It is easy to calculate the magnetic field from the Ampere's law along with the superposition principle.

For the magnetic field induced by a single wire, it is $B=\mu_0 I/2\pi r.$

The corresponding magnetic flux is $\phi=a \int_a^{2 a} \mu_0 I/2\pi r d r =a \mu_0 I \ln2/2\pi $ For two such wires, the total amount is $\phi=2 a \mu_0 I \ln2/2\pi $.

Then the electromotive force is $\varepsilon = -\frac{d \phi}{dt}= -a \mu_0 k \ln2/\pi$

The electrical resistance in AB, BC is $R_1$, and the electrical resistance in AD, DC is $R_2$. $R_1>R_2$.

According to the Ohm's law, the current in ABCD is $a \mu_0 k \ln2/\pi(R_1+R_2)$ The potential difference is $R_1 a \mu_0 k \ln2/\pi(R_1+R_2)$ from ABC, which is different from the potential difference of ADC,$R_2 a \mu_0 k \ln2/\pi(R_1+R_2)$.

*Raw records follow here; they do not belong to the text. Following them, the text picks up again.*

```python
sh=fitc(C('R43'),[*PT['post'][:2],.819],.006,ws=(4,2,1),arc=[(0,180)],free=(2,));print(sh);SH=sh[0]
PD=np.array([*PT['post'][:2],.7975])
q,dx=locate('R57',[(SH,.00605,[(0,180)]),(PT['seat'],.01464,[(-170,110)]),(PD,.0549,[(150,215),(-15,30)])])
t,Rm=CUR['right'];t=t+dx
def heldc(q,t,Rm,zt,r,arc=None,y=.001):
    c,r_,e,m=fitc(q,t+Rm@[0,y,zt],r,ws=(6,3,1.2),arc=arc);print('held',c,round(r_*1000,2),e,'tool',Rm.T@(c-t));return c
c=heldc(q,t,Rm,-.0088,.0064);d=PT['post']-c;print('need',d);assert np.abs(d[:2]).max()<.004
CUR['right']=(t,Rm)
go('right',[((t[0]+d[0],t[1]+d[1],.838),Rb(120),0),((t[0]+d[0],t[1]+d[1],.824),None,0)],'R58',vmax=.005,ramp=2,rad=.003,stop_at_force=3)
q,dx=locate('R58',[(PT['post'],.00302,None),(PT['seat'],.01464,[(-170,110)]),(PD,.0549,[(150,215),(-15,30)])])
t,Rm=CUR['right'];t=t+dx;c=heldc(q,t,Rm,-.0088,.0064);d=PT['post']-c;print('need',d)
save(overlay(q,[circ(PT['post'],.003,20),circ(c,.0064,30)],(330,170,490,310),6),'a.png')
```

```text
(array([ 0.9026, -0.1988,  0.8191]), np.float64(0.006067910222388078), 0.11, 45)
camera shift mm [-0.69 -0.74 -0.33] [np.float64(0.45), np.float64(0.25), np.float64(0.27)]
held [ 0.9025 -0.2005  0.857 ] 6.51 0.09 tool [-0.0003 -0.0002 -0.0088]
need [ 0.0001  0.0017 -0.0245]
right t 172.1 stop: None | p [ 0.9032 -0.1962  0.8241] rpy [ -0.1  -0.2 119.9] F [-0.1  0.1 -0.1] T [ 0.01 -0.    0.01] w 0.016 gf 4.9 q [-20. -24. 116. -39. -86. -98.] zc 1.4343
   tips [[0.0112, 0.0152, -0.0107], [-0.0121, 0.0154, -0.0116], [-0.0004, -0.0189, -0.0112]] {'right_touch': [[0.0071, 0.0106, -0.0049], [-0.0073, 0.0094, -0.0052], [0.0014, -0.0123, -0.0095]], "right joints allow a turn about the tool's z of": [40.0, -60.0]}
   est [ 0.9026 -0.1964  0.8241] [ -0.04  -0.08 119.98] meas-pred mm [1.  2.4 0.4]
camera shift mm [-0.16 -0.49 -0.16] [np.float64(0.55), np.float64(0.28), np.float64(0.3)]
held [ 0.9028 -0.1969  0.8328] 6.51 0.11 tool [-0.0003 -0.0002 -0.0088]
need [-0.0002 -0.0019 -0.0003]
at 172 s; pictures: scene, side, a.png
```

So my question is what is the real potential difference between A and C, since a voltmeter must have a value if it is connected to this two points ?

  • $\begingroup$ "what is the real potential difference" - what do you mean by real? Before you answer, note that you can connect the leads of a voltmeter together (should give zero volts since the probes are connected to the same point, right?) and get a non-zero voltage that depends on the rate of change of magnetic flux threading the loop formed by the leads and voltmeter, i.e., the voltage read will vary simply by changing the orientation etc. of the leads. $\endgroup$ – Alfred Centauri Nov 17 '17 at 1:31
  • $\begingroup$ The real potential difference I written here is value you can read from a voltmeter and the rate of change of magnetic flux is k, a constant. This question comes from one of my exercises and it asks for the potential difference between A and B. However in my understanding, the potential difference is only related to the static electric field because its curl is always zero. From $J=\sigma f$, we can give the current and the path integral of $f$,V, then we have the ohm’s law,$IR=V$. $\endgroup$ – ukikaze Nov 17 '17 at 3:39
  • $\begingroup$ If V is value required, then it depends on the path you choose. If you connect a voltmeter to these two points, then it should depends on the way you connect the voltmeter to the loop. So I don’t know how to solve this regarding the question it asks. $\endgroup$ – ukikaze Nov 17 '17 at 3:39
  • $\begingroup$ Hint: The electrostatic potential is a quantity defined in the field of electrostatics, but your scenario is not a static one. $\endgroup$ – The Photon Nov 17 '17 at 5:22
  • $\begingroup$ @ThePhoton absolutely you are right the potential difference is only valid in electrostatic. Here the induced electrical field arises which makes electrostatic disappear. However if a voltmeter is connected to these two points there must be a value on it. So what’s the value, will it depends on how we position the voltmeter and the wire used for connection? That means if we put the voltmeter inside the square circuit or outside it, the value will be different $\endgroup$ – ukikaze Nov 17 '17 at 8:34

The question about a voltmeter reading as stated has no answer unless you include a statement about the position of the voltmeter and the leads that connect it to points $A$ and $C$.
By connecting a voltmeter into the circuit you have introduced extra loops which have emf induced in them.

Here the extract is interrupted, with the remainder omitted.